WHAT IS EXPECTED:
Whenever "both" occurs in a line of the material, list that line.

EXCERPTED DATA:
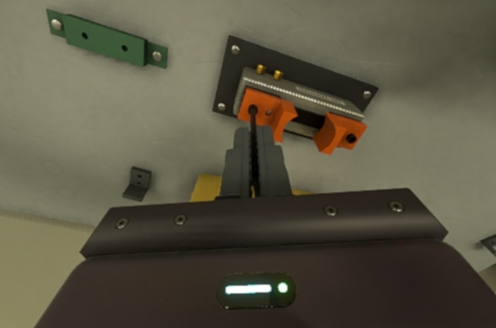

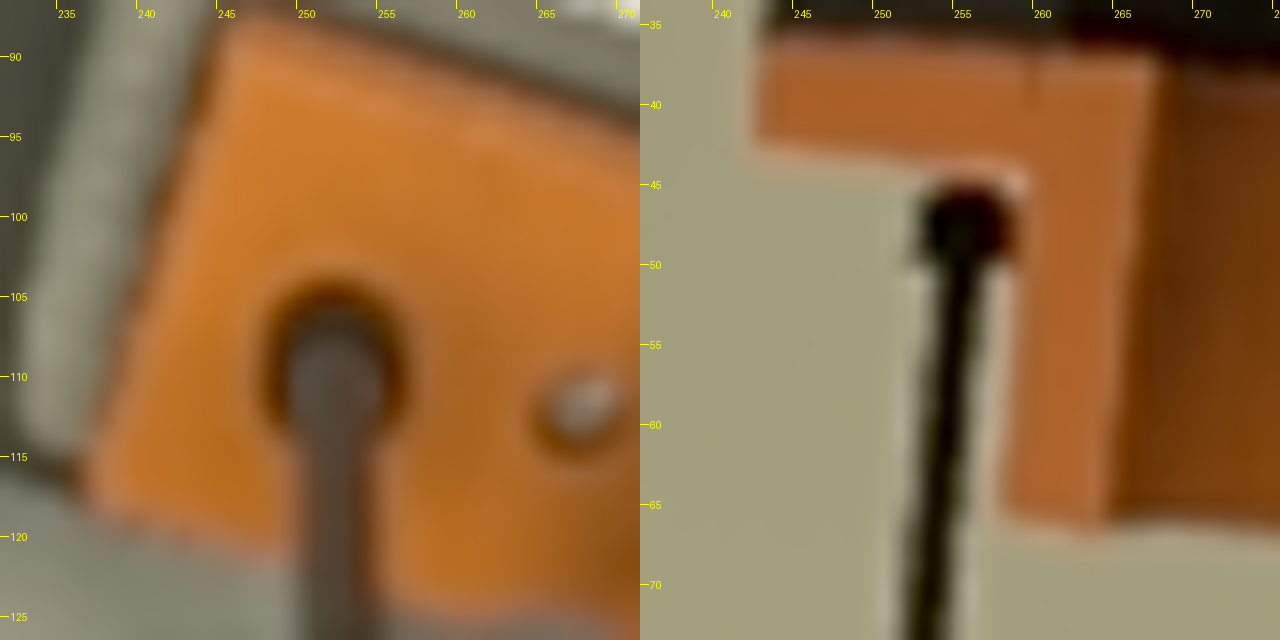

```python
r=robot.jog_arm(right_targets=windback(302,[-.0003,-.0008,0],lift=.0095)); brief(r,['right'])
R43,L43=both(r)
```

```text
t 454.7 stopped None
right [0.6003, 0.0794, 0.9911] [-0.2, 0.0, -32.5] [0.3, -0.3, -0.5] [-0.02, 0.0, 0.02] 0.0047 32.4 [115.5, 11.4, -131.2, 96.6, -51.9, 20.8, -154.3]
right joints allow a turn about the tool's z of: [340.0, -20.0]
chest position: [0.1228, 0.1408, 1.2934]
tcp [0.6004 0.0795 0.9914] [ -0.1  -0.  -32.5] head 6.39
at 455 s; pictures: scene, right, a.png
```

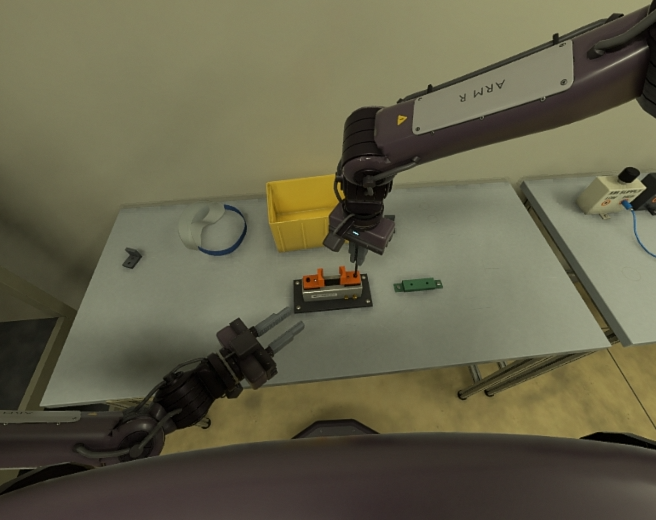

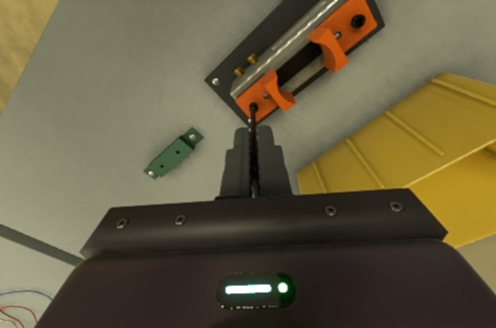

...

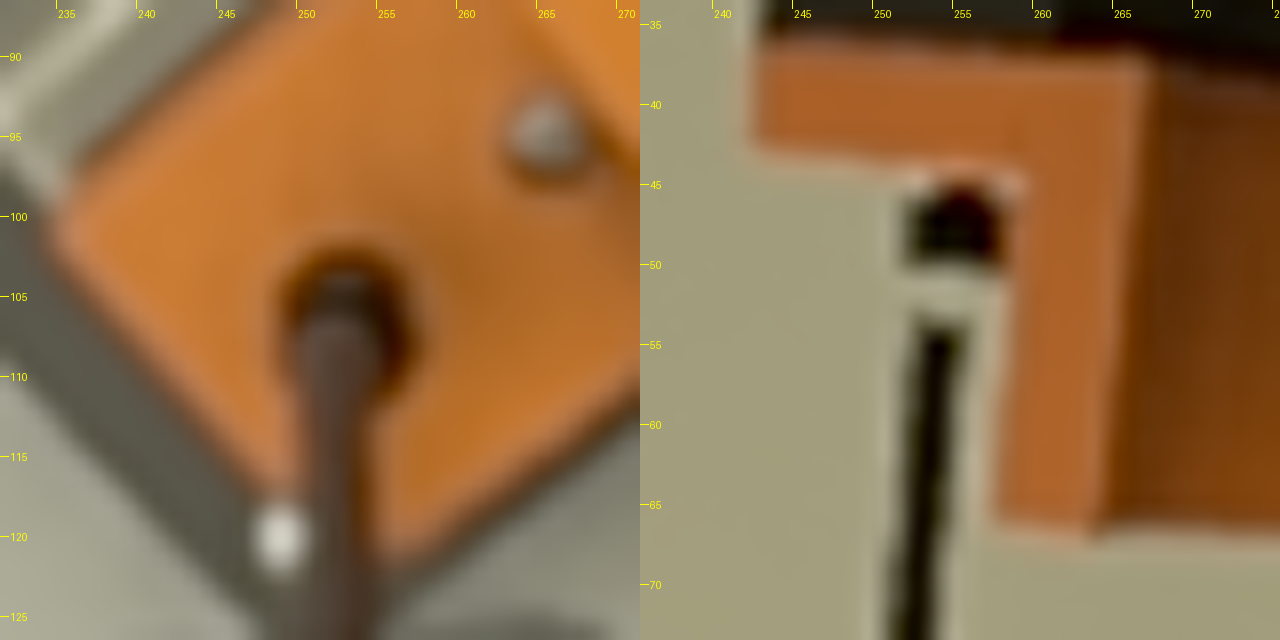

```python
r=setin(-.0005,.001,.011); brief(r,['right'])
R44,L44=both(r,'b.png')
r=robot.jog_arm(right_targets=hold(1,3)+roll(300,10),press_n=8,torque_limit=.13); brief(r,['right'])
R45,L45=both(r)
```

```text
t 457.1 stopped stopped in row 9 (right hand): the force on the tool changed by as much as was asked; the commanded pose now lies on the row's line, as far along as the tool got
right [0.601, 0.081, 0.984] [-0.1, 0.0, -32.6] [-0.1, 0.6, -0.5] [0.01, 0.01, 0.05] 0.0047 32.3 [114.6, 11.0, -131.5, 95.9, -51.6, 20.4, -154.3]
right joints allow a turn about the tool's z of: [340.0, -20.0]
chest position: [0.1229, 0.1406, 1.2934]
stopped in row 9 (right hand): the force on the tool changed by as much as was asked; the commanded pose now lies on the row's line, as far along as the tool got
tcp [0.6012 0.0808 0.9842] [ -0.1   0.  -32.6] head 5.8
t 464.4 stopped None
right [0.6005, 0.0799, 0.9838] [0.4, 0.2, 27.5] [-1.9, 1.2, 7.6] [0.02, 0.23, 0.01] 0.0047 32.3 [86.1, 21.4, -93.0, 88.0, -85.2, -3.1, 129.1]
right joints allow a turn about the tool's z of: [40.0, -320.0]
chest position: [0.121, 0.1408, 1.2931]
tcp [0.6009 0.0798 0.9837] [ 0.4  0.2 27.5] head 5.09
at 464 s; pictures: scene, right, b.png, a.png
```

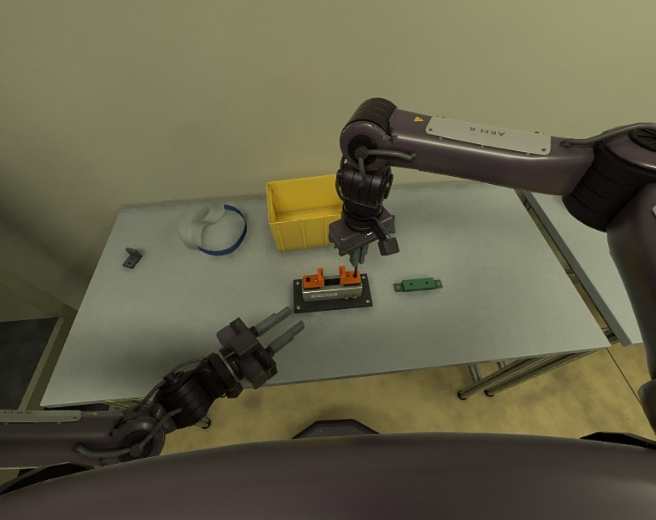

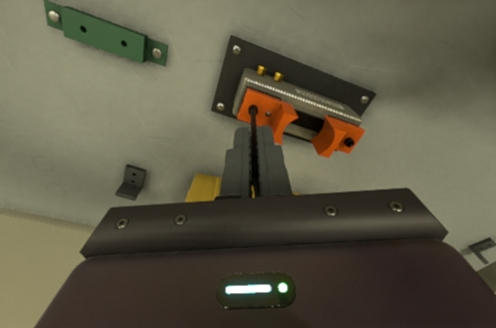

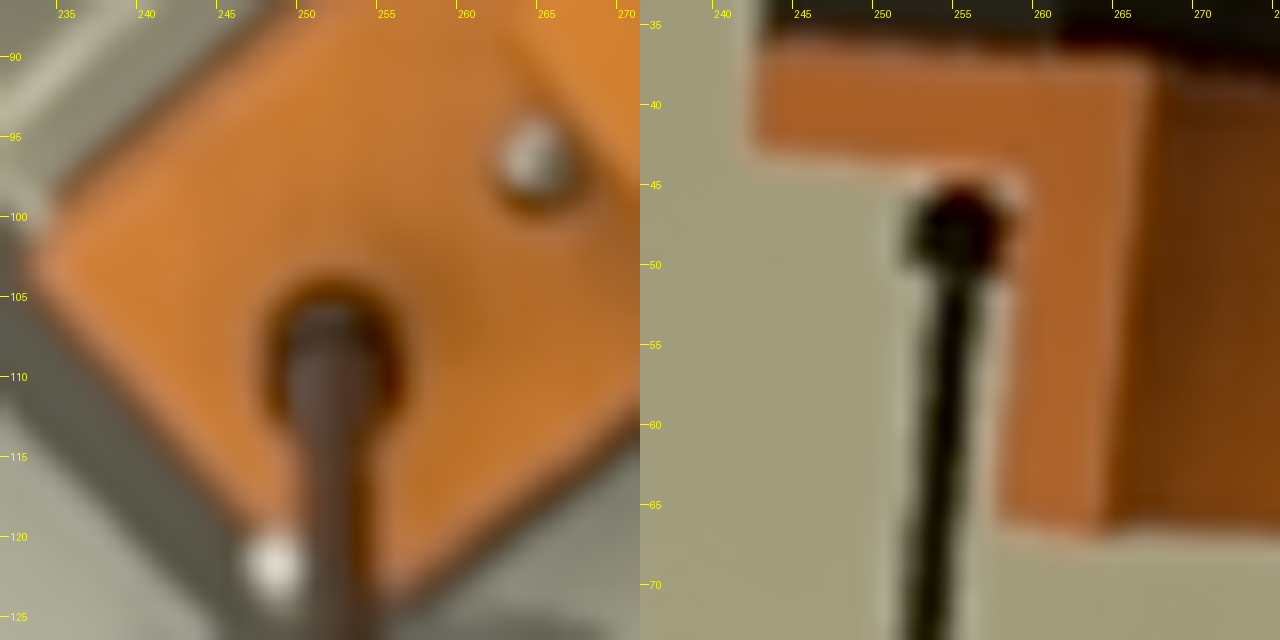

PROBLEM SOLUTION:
R43,L43=both(r)
R44,L44=both(r,'b.png')
R45,L45=both(r)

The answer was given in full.